The commission business extends also to tour leaders. I was stunned the other day when a Westerner came into the new Bloom bag shop in Siem Reap. He fingered a bag, asking how much it was, and saying it was very well-made. Then he said "I am a tour leader. I can bring you many customers. But you pay me commission."

He was young, tattooed (not that it means anything, but I mention it as an identifier - in case someone reading this recognises him as his/her tour leader) and had a Russian or East European accent. It took me about 5 seconds before I understood what was going on. Instinctively I said no, we do not pay commission. Disappointed, he tried again, "My customers will spend a lot of money in your shop. You pay me a little commission." I repeated "we do not pay commission" and he left.

Tour leaders even get commission from restaurants. I was having dinner at the Soup Dragon with friends one night when this British man from Plymouth (as he told my friends), a tour leader said he was bringing in 24 people (who were right now at a cultural show, while he did his negotiating with the restaurant in advance).

I heard him say to the Khmer manageress "you pay me this (figure - I did not know what it was) and I think it is fair. Otherwise you will not have 24 customers. This way, you win, and I win." I was so disgusted I could not even bring myself to be friendly with him when he came over to our table for some small talk while waiting for his group to arrive.

I know this happens with the tuktuks, but I was honestly surprised to see Westerners behaving in the same way - accepting kickbacks as part of the job. It shows just how naive I am - even though I've lived in Cambodia for almost 5 years. I am sure many tourists to Cambodia are similarly naive.

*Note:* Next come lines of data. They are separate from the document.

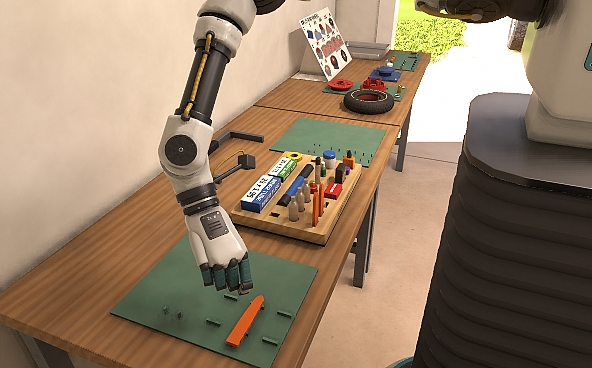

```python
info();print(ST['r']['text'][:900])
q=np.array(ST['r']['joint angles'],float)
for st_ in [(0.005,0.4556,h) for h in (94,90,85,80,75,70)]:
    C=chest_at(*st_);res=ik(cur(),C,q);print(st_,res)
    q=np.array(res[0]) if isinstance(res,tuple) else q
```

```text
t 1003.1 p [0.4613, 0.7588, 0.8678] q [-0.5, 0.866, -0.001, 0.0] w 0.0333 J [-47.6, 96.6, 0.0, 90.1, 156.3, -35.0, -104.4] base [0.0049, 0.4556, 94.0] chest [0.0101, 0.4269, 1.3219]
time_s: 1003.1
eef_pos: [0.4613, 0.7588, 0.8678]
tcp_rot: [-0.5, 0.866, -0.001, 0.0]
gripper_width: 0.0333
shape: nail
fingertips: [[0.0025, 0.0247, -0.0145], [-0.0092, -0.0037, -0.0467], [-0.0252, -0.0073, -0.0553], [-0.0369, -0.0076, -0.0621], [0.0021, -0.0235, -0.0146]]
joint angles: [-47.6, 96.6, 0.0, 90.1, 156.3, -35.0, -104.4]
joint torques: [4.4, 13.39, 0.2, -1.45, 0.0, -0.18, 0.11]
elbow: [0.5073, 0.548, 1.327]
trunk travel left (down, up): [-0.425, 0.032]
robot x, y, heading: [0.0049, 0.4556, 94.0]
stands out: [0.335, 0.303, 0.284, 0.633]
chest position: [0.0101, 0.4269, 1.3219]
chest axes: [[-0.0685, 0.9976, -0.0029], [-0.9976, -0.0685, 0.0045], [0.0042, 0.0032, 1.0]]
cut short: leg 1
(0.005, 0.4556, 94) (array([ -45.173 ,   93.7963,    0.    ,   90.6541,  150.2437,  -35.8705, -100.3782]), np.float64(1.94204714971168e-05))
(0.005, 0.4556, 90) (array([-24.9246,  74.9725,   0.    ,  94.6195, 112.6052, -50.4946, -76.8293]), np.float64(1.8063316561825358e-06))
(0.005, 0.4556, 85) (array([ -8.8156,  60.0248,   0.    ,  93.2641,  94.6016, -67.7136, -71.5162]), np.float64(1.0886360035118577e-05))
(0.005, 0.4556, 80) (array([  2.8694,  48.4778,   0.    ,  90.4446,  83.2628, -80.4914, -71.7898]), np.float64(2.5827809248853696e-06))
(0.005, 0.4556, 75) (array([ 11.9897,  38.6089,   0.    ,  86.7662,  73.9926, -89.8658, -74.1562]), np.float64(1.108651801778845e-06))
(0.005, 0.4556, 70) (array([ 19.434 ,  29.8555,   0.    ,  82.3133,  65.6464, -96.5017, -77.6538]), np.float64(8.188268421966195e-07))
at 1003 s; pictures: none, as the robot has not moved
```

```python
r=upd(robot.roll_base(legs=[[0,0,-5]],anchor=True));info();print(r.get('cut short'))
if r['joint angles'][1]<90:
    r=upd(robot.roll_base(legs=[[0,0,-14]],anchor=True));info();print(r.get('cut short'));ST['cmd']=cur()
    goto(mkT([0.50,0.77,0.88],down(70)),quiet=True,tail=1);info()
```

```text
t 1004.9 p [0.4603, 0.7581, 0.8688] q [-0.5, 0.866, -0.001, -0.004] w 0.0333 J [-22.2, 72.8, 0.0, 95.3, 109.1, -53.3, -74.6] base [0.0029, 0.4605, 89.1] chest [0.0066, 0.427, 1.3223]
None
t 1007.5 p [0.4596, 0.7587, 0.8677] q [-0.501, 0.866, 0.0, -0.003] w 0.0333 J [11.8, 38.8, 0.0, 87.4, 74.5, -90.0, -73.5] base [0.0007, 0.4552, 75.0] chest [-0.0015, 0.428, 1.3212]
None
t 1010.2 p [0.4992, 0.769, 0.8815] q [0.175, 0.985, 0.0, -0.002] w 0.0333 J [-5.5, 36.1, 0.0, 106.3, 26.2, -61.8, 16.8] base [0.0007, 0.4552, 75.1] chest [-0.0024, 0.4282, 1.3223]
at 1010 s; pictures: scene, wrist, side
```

I'd already had the experience with tuktuks. One day, I had a call from a tuktuk driver whose customers were trying to find the new Bloom shop (now opposite the provincial hospital on the same street as the U-Care Pharmacy, round the corner from the new D's Books). They had bought bags from us previously and returned to get some more.

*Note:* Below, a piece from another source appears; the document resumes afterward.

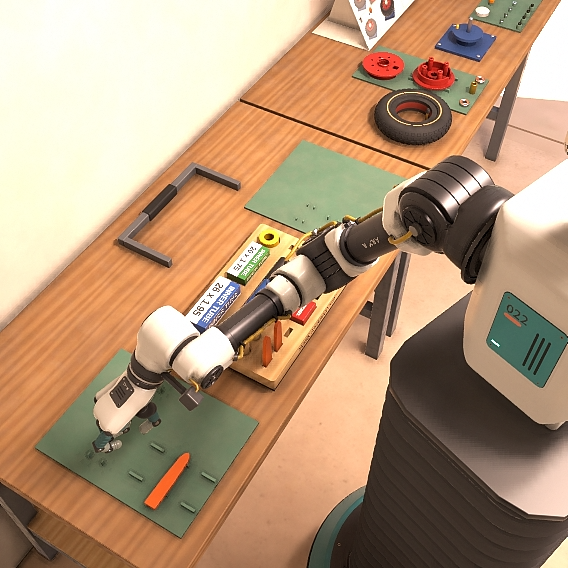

After they left, the tuk tuk driver returned to ask for a commission. He did not believe Kagna that we do not pay commission and asked to speak with me. I repeated we do not. Angry, he said he would not take any more customers to our shop. Fine, I said, that's alright with us. Indignant, Kagna and Bora told him, you did not take them anyway, they *asked* you to take them here. In that sense, *we* helped you get a customer. But of course he did not see things that way.

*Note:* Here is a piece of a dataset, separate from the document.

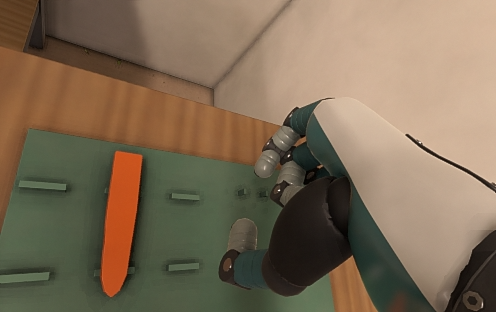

Subsequently, I found out all the big shops in Siem Reap pay commission - to tuktuk drivers, tour guides, travel agents - whoever makes the reference. My tuktuk driver told me the apsara dinner shows pay 50% commission to drivers. 50%!

The going rate is 20%. But with so much competition, the stakes are high. One very large, expensive, workshop/shop in Siem Reap which makes its own handicrafts had a lottery last year, specially for tour guides. They stood to win a motorcycle. This year, it is a car.

I refuse to be part of this, even though I know it will cost us business. But that's fine. Bloom customers are not run-of-the-mill shoppers anyway. Neither are they sheep-people, following some tour leader, guide, tuktuk driver to whereever he or she takes them. In my experience, Bloom customers are independent-minded, sincere and honest, and genuinely care about people and the planet. They fully deserve my respect. No way will I disrespect them by making them pay for someone else's kickbacks.

So I made this sign and stuck it on the wall outside our shop:


I had met people from the two tour companies mentioned who told me they do not condone this practise of accepting kickbacks. I'm so glad not all are like that.

A customer asked if this sign made us controversial. I guess it may, I said, but the truth is the truth. It did occur to me that our beautiful wall may get defaced, though (will post pics soon - it's so beautiful tourists take photos of it, even pose with it!)